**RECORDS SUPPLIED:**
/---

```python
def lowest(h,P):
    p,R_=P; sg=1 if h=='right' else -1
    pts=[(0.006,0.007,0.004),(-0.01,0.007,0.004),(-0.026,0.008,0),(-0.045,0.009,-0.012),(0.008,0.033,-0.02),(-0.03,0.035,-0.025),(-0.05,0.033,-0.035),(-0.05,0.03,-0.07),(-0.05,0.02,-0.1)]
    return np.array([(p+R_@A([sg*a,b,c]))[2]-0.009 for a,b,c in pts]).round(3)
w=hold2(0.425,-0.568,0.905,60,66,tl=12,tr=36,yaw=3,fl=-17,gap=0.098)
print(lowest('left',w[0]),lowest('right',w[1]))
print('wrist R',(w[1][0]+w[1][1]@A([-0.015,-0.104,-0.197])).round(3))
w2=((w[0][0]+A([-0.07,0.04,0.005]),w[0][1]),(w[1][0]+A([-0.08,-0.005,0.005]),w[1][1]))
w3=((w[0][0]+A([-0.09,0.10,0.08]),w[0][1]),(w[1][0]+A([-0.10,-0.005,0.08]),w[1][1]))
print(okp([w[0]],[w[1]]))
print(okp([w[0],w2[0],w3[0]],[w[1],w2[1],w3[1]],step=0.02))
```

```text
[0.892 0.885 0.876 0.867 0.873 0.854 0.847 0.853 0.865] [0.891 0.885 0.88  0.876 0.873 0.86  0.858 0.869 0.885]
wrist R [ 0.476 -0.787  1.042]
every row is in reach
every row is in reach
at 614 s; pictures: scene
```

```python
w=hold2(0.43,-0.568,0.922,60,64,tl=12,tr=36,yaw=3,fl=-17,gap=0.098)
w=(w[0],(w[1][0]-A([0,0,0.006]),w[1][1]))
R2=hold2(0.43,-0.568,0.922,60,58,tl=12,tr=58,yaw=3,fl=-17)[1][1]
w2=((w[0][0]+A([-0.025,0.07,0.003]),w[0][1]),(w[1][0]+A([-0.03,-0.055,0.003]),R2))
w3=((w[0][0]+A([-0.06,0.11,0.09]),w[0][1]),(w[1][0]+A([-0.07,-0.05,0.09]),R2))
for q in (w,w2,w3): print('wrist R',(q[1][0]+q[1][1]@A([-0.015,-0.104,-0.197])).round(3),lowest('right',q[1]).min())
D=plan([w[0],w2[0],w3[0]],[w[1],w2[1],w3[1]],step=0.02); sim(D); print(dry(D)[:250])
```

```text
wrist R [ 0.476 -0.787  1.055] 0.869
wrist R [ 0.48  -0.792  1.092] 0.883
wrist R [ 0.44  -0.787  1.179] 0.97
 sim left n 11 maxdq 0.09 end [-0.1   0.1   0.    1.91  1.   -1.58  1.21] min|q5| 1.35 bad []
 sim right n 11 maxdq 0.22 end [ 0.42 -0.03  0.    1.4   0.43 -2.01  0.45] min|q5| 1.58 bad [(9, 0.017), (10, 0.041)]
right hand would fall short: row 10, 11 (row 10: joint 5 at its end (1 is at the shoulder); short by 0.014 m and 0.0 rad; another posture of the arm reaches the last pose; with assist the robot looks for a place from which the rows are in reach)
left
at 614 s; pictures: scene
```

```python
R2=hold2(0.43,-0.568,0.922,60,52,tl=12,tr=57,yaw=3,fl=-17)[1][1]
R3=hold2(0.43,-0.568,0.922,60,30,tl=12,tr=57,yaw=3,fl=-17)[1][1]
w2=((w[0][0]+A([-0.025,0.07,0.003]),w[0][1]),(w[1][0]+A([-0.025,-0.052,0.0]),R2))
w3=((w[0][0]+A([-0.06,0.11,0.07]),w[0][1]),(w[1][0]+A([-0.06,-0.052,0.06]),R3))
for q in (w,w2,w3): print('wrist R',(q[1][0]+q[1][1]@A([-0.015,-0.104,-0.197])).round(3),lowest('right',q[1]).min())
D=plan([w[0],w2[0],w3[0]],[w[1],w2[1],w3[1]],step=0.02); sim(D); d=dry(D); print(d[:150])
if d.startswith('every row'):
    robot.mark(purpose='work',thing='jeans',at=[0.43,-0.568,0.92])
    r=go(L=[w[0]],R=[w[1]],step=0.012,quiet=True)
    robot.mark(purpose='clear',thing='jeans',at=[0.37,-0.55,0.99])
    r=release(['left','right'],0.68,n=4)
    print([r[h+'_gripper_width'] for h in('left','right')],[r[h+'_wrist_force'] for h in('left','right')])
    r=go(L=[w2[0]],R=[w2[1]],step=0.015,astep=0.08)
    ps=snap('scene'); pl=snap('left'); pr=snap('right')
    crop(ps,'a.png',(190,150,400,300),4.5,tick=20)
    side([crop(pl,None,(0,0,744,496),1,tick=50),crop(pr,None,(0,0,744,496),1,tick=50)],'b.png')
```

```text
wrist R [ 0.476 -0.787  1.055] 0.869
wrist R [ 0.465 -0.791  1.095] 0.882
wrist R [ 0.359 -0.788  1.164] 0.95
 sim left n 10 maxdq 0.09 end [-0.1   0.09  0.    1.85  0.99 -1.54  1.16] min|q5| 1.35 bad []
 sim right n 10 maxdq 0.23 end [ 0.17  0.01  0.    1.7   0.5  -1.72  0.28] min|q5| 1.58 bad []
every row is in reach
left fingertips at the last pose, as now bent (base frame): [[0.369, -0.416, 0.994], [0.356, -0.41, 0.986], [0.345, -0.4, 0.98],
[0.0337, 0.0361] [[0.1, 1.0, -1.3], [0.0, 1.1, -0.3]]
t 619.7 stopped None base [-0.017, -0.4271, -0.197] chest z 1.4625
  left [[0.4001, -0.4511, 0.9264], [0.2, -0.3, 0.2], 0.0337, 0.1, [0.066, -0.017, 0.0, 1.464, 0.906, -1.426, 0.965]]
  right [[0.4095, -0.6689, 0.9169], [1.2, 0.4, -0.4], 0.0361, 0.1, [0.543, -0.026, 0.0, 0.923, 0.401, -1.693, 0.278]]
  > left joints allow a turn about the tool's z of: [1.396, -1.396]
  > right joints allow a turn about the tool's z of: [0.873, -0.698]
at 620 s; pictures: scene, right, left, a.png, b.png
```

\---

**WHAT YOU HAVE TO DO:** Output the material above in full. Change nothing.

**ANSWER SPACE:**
```python
def lowest(h,P):
    p,R_=P; sg=1 if h=='right' else -1
    pts=[(0.006,0.007,0.004),(-0.01,0.007,0.004),(-0.026,0.008,0),(-0.045,0.009,-0.012),(0.008,0.033,-0.02),(-0.03,0.035,-0.025),(-0.05,0.033,-0.035),(-0.05,0.03,-0.07),(-0.05,0.02,-0.1)]
    return np.array([(p+R_@A([sg*a,b,c]))[2]-0.009 for a,b,c in pts]).round(3)
w=hold2(0.425,-0.568,0.905,60,66,tl=12,tr=36,yaw=3,fl=-17,gap=0.098)
print(lowest('left',w[0]),lowest('right',w[1]))
print('wrist R',(w[1][0]+w[1][1]@A([-0.015,-0.104,-0.197])).round(3))
w2=((w[0][0]+A([-0.07,0.04,0.005]),w[0][1]),(w[1][0]+A([-0.08,-0.005,0.005]),w[1][1]))
w3=((w[0][0]+A([-0.09,0.10,0.08]),w[0][1]),(w[1][0]+A([-0.10,-0.005,0.08]),w[1][1]))
print(okp([w[0]],[w[1]]))
print(okp([w[0],w2[0],w3[0]],[w[1],w2[1],w3[1]],step=0.02))
```

```text
[0.892 0.885 0.876 0.867 0.873 0.854 0.847 0.853 0.865] [0.891 0.885 0.88  0.876 0.873 0.86  0.858 0.869 0.885]
wrist R [ 0.476 -0.787  1.042]
every row is in reach
every row is in reach
at 614 s; pictures: scene
```

```python
w=hold2(0.43,-0.568,0.922,60,64,tl=12,tr=36,yaw=3,fl=-17,gap=0.098)
w=(w[0],(w[1][0]-A([0,0,0.006]),w[1][1]))
R2=hold2(0.43,-0.568,0.922,60,58,tl=12,tr=58,yaw=3,fl=-17)[1][1]
w2=((w[0][0]+A([-0.025,0.07,0.003]),w[0][1]),(w[1][0]+A([-0.03,-0.055,0.003]),R2))
w3=((w[0][0]+A([-0.06,0.11,0.09]),w[0][1]),(w[1][0]+A([-0.07,-0.05,0.09]),R2))
for q in (w,w2,w3): print('wrist R',(q[1][0]+q[1][1]@A([-0.015,-0.104,-0.197])).round(3),lowest('right',q[1]).min())
D=plan([w[0],w2[0],w3[0]],[w[1],w2[1],w3[1]],step=0.02); sim(D); print(dry(D)[:250])
```

```text
wrist R [ 0.476 -0.787  1.055] 0.869
wrist R [ 0.48  -0.792  1.092] 0.883
wrist R [ 0.44  -0.787  1.179] 0.97
 sim left n 11 maxdq 0.09 end [-0.1   0.1   0.    1.91  1.   -1.58  1.21] min|q5| 1.35 bad []
 sim right n 11 maxdq 0.22 end [ 0.42 -0.03  0.    1.4   0.43 -2.01  0.45] min|q5| 1.58 bad [(9, 0.017), (10, 0.041)]
right hand would fall short: row 10, 11 (row 10: joint 5 at its end (1 is at the shoulder); short by 0.014 m and 0.0 rad; another posture of the arm reaches the last pose; with assist the robot looks for a place from which the rows are in reach)
left
at 614 s; pictures: scene
```

```python
R2=hold2(0.43,-0.568,0.922,60,52,tl=12,tr=57,yaw=3,fl=-17)[1][1]
R3=hold2(0.43,-0.568,0.922,60,30,tl=12,tr=57,yaw=3,fl=-17)[1][1]
w2=((w[0][0]+A([-0.025,0.07,0.003]),w[0][1]),(w[1][0]+A([-0.025,-0.052,0.0]),R2))
w3=((w[0][0]+A([-0.06,0.11,0.07]),w[0][1]),(w[1][0]+A([-0.06,-0.052,0.06]),R3))
for q in (w,w2,w3): print('wrist R',(q[1][0]+q[1][1]@A([-0.015,-0.104,-0.197])).round(3),lowest('right',q[1]).min())
D=plan([w[0],w2[0],w3[0]],[w[1],w2[1],w3[1]],step=0.02); sim(D); d=dry(D); print(d[:150])
if d.startswith('every row'):
    robot.mark(purpose='work',thing='jeans',at=[0.43,-0.568,0.92])
    r=go(L=[w[0]],R=[w[1]],step=0.012,quiet=True)
    robot.mark(purpose='clear',thing='jeans',at=[0.37,-0.55,0.99])
    r=release(['left','right'],0.68,n=4)
    print([r[h+'_gripper_width'] for h in('left','right')],[r[h+'_wrist_force'] for h in('left','right')])
    r=go(L=[w2[0]],R=[w2[1]],step=0.015,astep=0.08)
    ps=snap('scene'); pl=snap('left'); pr=snap('right')
    crop(ps,'a.png',(190,150,400,300),4.5,tick=20)
    side([crop(pl,None,(0,0,744,496),1,tick=50),crop(pr,None,(0,0,744,496),1,tick=50)],'b.png')
```

```text
wrist R [ 0.476 -0.787  1.055] 0.869
wrist R [ 0.465 -0.791  1.095] 0.882
wrist R [ 0.359 -0.788  1.164] 0.95
 sim left n 10 maxdq 0.09 end [-0.1   0.09  0.    1.85  0.99 -1.54  1.16] min|q5| 1.35 bad []
 sim right n 10 maxdq 0.23 end [ 0.17  0.01  0.    1.7   0.5  -1.72  0.28] min|q5| 1.58 bad []
every row is in reach
left fingertips at the last pose, as now bent (base frame): [[0.369, -0.416, 0.994], [0.356, -0.41, 0.986], [0.345, -0.4, 0.98],
[0.0337, 0.0361] [[0.1, 1.0, -1.3], [0.0, 1.1, -0.3]]
t 619.7 stopped None base [-0.017, -0.4271, -0.197] chest z 1.4625
  left [[0.4001, -0.4511, 0.9264], [0.2, -0.3, 0.2], 0.0337, 0.1, [0.066, -0.017, 0.0, 1.464, 0.906, -1.426, 0.965]]
  right [[0.4095, -0.6689, 0.9169], [1.2, 0.4, -0.4], 0.0361, 0.1, [0.543, -0.026, 0.0, 0.923, 0.401, -1.693, 0.278]]
  > left joints allow a turn about the tool's z of: [1.396, -1.396]
  > right joints allow a turn about the tool's z of: [0.873, -0.698]
at 620 s; pictures: scene, right, left, a.png, b.png
```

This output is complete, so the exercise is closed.